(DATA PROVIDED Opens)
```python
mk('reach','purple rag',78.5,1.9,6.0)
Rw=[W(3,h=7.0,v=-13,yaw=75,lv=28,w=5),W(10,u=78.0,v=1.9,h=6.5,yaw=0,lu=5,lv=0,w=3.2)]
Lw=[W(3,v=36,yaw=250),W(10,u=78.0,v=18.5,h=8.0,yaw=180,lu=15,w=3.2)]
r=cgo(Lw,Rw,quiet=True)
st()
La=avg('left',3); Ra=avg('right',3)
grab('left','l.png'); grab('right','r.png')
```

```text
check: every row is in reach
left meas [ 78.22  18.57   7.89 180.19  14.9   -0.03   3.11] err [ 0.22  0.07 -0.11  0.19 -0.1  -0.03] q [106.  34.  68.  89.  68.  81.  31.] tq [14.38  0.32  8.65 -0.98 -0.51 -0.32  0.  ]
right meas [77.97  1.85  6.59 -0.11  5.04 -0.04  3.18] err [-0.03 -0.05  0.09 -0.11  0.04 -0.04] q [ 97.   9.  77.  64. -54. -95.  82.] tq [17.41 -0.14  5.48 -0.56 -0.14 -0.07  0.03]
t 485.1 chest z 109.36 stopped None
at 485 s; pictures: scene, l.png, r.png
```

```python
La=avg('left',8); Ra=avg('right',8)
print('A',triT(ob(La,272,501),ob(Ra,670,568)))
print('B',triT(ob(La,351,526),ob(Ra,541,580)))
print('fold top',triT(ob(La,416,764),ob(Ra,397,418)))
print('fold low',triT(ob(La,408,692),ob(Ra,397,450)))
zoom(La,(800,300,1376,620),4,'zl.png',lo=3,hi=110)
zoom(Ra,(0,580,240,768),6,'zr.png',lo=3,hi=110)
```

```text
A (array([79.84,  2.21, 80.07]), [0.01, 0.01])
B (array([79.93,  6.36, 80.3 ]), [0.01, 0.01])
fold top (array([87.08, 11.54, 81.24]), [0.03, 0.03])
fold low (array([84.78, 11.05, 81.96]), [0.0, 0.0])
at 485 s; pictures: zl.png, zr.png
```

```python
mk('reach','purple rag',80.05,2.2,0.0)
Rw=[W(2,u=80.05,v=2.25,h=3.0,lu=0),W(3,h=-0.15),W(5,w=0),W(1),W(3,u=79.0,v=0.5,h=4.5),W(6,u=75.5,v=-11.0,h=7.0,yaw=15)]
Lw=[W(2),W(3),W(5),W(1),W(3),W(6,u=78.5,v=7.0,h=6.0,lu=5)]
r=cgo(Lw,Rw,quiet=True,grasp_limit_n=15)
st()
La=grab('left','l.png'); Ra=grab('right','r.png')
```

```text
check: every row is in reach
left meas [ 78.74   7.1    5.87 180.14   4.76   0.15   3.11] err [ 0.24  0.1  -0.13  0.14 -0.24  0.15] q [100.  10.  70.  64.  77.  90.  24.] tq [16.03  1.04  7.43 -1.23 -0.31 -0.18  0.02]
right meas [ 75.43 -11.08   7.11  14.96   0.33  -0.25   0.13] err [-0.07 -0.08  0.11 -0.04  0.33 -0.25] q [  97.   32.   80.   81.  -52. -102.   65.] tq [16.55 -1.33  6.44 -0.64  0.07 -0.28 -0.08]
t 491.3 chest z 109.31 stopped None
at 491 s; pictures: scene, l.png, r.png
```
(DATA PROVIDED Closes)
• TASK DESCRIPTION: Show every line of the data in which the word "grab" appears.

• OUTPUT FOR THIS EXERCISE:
grab('left','l.png'); grab('right','r.png')
La=grab('left','l.png'); Ra=grab('right','r.png')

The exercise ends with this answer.